With many big corporates sitting on huge cash piles, regulator Sebi on Friday said it wants listed companies to have a dividend distribution policy and hoarding of cash should be discouraged. Sebi Chairman U K Sinha said the regulator is working on a proposal to encourage companies to distribute a certain amount of dividend among shareholders for a certain profit made by them. He, however, added that this should not mean that the entire cash should be distributed by the companies.

‘Nobody is asking that the entire cash should be paid, but there should be a dividend policy so there is some amount of certainty that if a company is making an X percentage of profit, then so much will be distributed. We are working towards it, and will take some time, it is in initial stage,’ Sinha said here at a conference on corporate governance.

The comments come at a time when a large number of companies including Infosys, Bajaj Auto and Hero are said to be sitting on large cash piles. There have often been demands that companies with large cash balances should either distribute dividend or use the cash for other business needs.

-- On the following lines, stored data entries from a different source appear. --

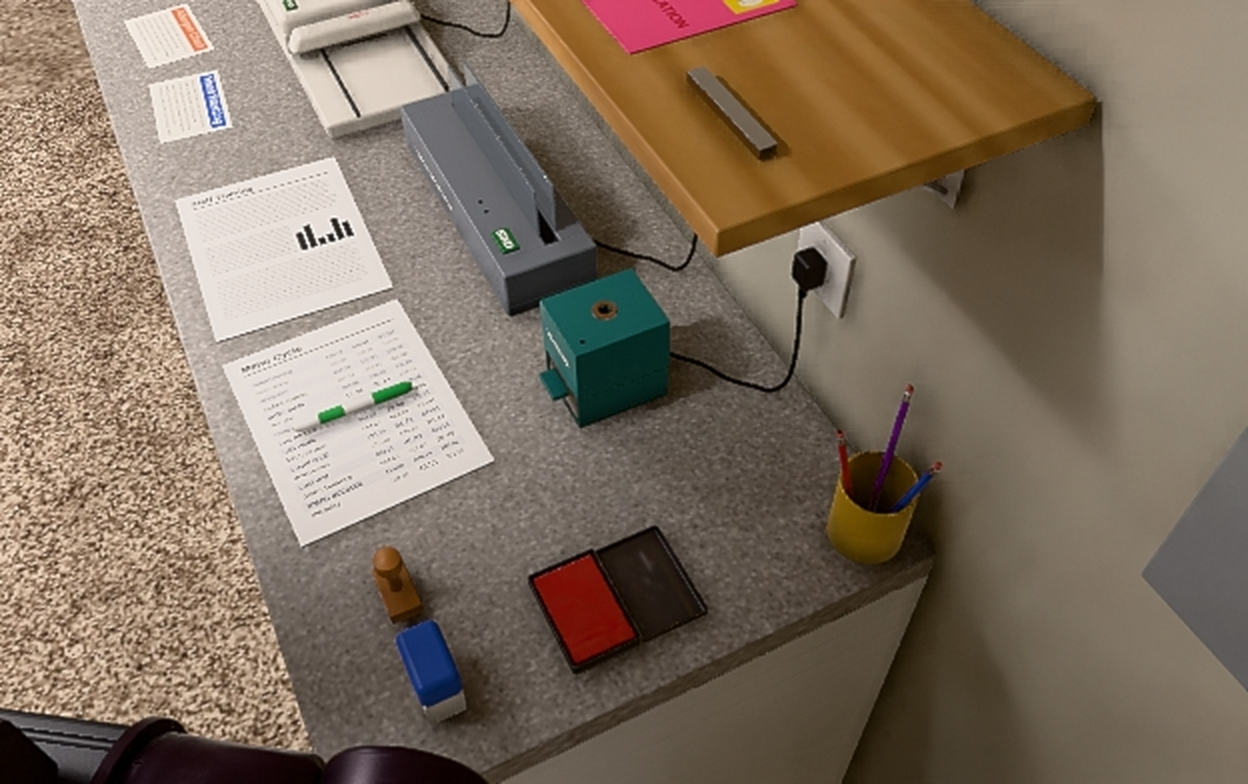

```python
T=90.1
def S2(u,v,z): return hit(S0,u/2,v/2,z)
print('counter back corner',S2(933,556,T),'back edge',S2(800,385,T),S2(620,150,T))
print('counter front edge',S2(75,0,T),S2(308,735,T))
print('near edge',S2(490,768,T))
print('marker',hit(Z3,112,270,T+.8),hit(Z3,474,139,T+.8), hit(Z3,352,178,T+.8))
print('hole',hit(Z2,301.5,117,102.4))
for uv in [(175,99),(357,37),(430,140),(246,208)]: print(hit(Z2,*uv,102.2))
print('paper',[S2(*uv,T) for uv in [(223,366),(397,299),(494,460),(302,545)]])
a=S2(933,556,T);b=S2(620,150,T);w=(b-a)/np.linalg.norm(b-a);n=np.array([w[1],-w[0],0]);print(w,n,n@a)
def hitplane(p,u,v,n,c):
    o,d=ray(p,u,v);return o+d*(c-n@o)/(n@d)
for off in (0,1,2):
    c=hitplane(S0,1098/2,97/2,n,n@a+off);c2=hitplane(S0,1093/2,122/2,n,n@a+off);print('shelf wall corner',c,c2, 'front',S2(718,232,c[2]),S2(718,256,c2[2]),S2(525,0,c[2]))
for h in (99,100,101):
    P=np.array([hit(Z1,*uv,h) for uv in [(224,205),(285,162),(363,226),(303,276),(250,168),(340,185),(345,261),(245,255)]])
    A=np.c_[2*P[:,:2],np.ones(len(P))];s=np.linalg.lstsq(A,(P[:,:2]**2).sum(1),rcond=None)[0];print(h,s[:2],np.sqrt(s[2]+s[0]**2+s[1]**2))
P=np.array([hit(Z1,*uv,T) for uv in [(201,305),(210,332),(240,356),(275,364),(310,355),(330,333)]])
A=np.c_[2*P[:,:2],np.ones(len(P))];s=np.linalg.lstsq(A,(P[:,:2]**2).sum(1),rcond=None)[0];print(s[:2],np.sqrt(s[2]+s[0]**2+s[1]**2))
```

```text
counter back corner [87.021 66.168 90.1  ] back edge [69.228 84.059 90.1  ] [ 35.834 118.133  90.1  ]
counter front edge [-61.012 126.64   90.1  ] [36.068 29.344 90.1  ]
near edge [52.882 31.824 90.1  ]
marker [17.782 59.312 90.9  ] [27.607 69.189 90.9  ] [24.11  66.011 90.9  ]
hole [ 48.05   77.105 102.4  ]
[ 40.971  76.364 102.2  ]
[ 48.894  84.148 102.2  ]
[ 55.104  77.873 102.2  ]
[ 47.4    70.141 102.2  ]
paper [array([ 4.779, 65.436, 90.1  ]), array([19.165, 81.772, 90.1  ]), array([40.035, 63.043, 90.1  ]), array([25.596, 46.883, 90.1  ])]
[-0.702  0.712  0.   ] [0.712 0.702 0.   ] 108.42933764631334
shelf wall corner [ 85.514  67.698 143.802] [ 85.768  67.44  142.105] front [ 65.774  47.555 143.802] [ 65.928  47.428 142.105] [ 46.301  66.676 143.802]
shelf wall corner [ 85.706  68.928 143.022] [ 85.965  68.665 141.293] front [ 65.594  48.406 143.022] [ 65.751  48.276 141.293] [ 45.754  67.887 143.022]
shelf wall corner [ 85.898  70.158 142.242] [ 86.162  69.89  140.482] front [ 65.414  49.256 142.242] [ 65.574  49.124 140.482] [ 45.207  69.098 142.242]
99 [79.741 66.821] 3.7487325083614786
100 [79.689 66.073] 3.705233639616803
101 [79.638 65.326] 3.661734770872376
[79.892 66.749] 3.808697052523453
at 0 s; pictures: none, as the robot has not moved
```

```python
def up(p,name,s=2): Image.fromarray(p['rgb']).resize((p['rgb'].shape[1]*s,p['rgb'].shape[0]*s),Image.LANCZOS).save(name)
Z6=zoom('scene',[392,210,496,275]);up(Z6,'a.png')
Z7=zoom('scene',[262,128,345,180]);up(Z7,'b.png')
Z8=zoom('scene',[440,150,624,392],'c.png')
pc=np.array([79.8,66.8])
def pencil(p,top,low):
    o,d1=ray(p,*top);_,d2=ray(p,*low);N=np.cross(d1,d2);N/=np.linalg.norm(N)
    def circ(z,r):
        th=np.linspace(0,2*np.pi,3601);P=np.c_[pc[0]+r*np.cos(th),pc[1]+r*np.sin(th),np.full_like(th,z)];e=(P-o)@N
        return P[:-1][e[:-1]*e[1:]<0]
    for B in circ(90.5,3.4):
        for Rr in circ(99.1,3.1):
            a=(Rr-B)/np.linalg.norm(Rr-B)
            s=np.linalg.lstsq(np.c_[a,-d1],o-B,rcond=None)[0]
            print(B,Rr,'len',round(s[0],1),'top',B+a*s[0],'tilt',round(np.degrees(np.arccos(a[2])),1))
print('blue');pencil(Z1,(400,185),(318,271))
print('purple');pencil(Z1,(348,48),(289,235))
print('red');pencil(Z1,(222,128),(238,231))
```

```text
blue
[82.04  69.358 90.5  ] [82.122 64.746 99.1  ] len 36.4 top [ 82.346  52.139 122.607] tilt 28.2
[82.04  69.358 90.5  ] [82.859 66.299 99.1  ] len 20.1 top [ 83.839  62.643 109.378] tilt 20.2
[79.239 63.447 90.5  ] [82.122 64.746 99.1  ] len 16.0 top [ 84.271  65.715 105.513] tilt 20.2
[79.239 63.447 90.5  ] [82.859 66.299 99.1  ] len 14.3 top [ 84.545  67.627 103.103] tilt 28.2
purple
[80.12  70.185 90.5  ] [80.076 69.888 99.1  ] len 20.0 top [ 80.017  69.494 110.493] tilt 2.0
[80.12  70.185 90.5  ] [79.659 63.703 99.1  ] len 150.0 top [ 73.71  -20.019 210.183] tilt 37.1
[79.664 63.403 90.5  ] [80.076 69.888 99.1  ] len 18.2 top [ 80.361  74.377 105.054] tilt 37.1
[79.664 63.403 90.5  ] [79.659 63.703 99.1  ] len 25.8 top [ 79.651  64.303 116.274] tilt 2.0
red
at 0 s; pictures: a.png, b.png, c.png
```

Noting that there is a strong investor sentiment worldwide against companies hoarding cash and being stingy with dividend payouts, Sinha said Sebi is ‘looking at a method to incentivise corporate India to have a dividend distribution policy’.

‘The world over there is a strong demand and that you are seeing at corporate boards and in annual general meetings there is strong demand that cash hoarding should be discouraged,’ he added.

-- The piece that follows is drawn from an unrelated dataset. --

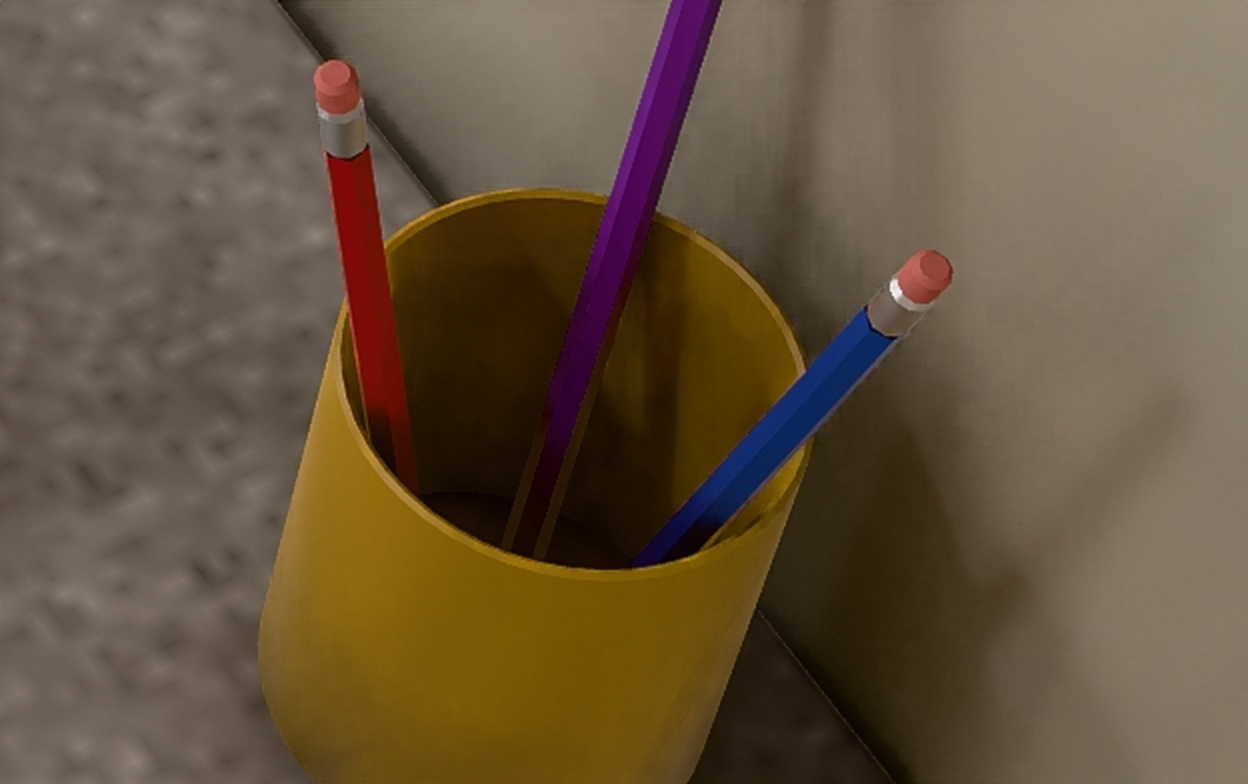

Pointing out that there is ‘no declared dividend policy in the country,’ Sinha said, shareholders have been demanding that the regulator ensure that at least there is a dividend policy. On the new delisting norms announced by the Sebi board last week, Sinha said the endeavor is to relax the regulations and make it easier for the companies.

Countering arguments that the new norms were more stringent than the previous ones, Sinha said, ‘I think they have been relaxed. Earlier, when we came through our takeover regulations, it prescribed that if you reach over 75 per cent and reach 90 per cent, then to de-list you have to first bring down your stake below 75 per cent and then you have to file another paper for delisting.

‘There was a two stage process. Don't forget that now in one stroke we have removed that requirement which means if a company has decided to get de-listed they can indicate its willingness right in the beginning. The two stage-process has been reduced to one stage process now,’ he said.

Sinha further said that in the new process, there would not be any pricing pressure from the promoter groups or other shareholders.  With regard to recent reports and speculations about tightening of norms for foreign portfolio investors and P-Notes, Sinha said Sebi has only issued some clarifications and there was nothing new in effect in the regulations.

‘Earlier there could be a situation where FIIs had less than 10 per cent stake but the sub-accounts together could get away with it. Now the government has come out with a policy on what is FII and FDI investment clearly mentioning the 10 per cent cap. So, we have to bring out a clarification,’ he added. Sinha also dismissed apprehensions that the new norms could affect foreign inflows, saying the fear is completely misplaced.